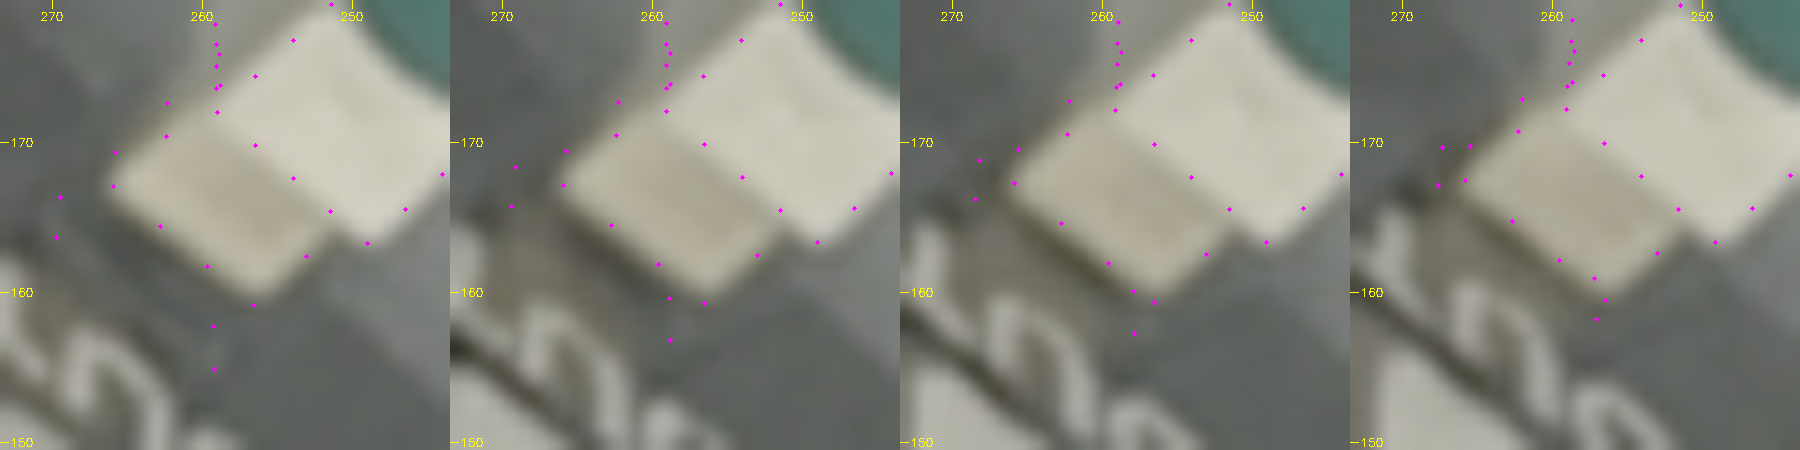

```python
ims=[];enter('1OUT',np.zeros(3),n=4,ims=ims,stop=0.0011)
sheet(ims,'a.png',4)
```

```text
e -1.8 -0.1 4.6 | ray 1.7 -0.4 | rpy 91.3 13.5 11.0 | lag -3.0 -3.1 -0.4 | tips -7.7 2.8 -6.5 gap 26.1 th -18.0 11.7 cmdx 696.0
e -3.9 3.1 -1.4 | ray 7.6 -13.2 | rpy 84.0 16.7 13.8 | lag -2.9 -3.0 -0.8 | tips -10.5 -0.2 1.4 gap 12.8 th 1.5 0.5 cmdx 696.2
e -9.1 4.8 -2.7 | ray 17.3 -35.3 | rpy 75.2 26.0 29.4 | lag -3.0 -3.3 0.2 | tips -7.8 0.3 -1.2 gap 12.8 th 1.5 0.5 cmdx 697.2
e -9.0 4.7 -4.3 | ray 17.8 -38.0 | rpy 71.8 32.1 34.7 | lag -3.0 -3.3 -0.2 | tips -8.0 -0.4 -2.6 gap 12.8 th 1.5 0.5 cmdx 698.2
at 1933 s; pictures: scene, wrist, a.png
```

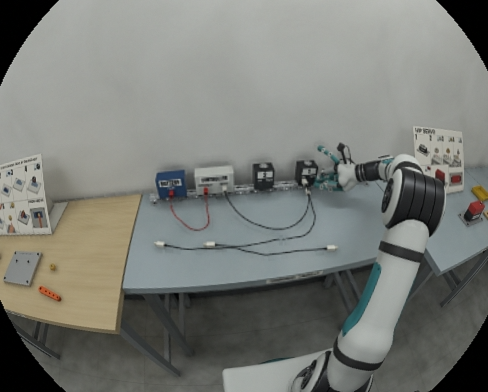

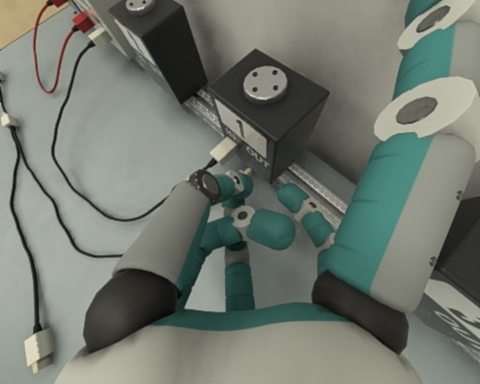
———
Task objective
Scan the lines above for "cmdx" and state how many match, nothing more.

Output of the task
4